Question

If \( f(x) = \begin{cases} \frac{\sin |x|}{x}, & \text{for } [x] \ne 0 \\ 0, & \text{for } [x] = 0 \end{cases} \) where, \([x]\) denotes the greatest integer less than or equal to \(x\), then \(\lim_{x \to 0} f(x)\) is equal to

• A. 1
• B. -1
• C. 0
• D. Does not exist

Hint:

For greatest integer function, always check left-hand and right-hand limits separately.

Answer 1

The Correct Option is D

Concept: Behavior of function depends on greatest integer function \([x]\) near \(x=0\).

Step 1: Consider right-hand limit \(x \to 0^+\).
For \(0<x<1\), we have: \[ [x] = 0 \Rightarrow f(x) = 0 \] Thus, \[ \lim_{x \to 0^+} f(x) = 0 \]

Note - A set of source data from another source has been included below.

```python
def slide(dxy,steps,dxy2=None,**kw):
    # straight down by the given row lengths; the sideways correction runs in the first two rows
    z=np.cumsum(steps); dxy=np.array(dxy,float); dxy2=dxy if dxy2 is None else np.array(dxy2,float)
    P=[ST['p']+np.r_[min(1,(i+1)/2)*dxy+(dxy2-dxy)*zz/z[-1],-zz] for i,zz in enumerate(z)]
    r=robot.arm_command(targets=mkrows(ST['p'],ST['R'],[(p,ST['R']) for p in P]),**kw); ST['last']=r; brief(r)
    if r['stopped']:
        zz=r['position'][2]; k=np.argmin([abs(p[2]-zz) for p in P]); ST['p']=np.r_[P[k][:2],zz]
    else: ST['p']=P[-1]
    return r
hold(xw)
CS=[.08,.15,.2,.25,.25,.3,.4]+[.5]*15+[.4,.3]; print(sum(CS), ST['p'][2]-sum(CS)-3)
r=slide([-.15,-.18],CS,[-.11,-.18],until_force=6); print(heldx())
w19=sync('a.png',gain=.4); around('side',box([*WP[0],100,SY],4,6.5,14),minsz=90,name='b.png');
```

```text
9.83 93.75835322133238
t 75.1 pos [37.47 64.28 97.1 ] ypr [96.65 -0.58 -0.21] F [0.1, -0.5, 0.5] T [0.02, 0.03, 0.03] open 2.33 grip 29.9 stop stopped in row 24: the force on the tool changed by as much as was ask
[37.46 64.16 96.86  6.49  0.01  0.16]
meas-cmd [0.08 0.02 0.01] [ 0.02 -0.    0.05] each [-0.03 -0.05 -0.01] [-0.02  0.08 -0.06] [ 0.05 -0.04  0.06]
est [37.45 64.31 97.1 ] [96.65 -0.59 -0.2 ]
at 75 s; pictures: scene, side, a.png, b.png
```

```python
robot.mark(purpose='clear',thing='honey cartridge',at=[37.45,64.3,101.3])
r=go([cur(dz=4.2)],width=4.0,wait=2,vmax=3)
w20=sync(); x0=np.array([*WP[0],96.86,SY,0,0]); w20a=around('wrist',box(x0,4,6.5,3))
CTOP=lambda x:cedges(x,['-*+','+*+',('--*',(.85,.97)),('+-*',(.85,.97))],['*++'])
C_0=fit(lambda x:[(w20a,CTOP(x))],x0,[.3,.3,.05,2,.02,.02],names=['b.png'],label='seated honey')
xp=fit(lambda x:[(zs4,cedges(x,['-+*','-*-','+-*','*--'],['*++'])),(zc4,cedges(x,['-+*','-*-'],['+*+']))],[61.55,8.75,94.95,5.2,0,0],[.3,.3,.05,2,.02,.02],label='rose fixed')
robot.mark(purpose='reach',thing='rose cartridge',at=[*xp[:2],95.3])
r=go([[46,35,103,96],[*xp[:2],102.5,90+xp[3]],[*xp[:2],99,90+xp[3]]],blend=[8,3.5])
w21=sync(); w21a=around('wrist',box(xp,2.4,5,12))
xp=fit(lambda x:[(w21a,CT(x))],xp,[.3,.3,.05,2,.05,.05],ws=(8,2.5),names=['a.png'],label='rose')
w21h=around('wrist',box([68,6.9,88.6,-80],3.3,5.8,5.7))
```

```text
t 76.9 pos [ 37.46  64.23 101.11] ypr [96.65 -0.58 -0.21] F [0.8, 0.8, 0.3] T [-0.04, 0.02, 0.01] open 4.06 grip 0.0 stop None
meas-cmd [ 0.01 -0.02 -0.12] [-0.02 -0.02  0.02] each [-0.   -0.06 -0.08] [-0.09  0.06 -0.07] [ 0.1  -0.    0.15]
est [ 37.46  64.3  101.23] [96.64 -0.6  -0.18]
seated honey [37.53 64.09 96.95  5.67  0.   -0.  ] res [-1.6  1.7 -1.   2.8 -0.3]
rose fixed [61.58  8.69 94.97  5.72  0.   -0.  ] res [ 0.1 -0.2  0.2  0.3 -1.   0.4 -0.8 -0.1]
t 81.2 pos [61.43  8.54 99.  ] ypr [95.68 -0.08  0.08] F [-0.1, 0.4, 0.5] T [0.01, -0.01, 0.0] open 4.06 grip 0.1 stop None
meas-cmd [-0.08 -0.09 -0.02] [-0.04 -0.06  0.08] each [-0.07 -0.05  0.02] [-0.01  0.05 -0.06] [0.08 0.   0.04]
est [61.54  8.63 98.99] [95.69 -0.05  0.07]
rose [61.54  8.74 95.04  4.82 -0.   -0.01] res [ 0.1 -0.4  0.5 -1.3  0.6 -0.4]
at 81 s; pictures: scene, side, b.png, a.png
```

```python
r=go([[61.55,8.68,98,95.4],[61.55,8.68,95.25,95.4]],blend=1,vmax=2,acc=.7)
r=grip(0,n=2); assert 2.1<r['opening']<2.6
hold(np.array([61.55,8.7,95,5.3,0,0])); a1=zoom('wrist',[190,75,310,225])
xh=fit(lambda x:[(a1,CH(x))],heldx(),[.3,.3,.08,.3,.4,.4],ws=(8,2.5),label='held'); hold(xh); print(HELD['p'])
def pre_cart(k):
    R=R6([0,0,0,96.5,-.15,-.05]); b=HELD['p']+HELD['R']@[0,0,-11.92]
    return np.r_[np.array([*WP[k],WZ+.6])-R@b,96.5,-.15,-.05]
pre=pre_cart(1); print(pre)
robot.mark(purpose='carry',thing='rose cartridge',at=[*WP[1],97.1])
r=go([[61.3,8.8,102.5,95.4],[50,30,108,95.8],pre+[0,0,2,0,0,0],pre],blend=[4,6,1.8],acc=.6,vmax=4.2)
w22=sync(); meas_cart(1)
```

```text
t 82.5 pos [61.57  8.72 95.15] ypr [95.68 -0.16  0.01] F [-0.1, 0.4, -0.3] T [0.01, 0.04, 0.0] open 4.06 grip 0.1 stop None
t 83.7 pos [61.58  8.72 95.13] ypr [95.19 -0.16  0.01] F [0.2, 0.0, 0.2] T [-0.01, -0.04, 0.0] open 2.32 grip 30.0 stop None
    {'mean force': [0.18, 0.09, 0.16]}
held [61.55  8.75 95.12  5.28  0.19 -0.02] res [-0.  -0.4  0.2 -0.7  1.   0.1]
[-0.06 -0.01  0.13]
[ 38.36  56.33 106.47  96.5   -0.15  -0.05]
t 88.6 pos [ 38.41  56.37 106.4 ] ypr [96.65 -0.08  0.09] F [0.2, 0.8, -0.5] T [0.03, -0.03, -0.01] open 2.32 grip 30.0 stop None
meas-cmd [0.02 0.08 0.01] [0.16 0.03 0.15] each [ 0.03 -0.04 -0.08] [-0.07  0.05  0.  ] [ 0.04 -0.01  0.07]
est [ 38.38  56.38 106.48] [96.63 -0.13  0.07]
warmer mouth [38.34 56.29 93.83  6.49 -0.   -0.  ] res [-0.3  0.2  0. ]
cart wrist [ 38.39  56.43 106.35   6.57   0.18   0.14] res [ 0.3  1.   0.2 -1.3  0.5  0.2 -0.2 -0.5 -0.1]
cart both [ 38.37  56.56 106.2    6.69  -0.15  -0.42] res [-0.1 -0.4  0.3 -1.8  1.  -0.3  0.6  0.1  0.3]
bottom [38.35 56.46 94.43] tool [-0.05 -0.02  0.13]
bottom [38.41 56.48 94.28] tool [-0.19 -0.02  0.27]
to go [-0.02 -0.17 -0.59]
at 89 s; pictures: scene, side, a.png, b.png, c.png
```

Step 2: Consider left-hand limit \(x \to 0^-\).
For \(-1<x<0\), we have: \[ [x] = -1 \Rightarrow f(x) = \frac{\sin |x|}{x} \] Since \(|x| = -x\) (for negative \(x\)): \[ f(x) = \frac{\sin(-x)}{x} = \frac{-\sin x}{x} \] \[ \lim_{x \to 0^-} f(x) = -1 \]

Step 3: Compare limits.
\[ \lim_{x \to 0^+} f(x) = 0,\quad \lim_{x \to 0^-} f(x) = -1 \] Since LHL \(\neq\) RHL, limit does not exist.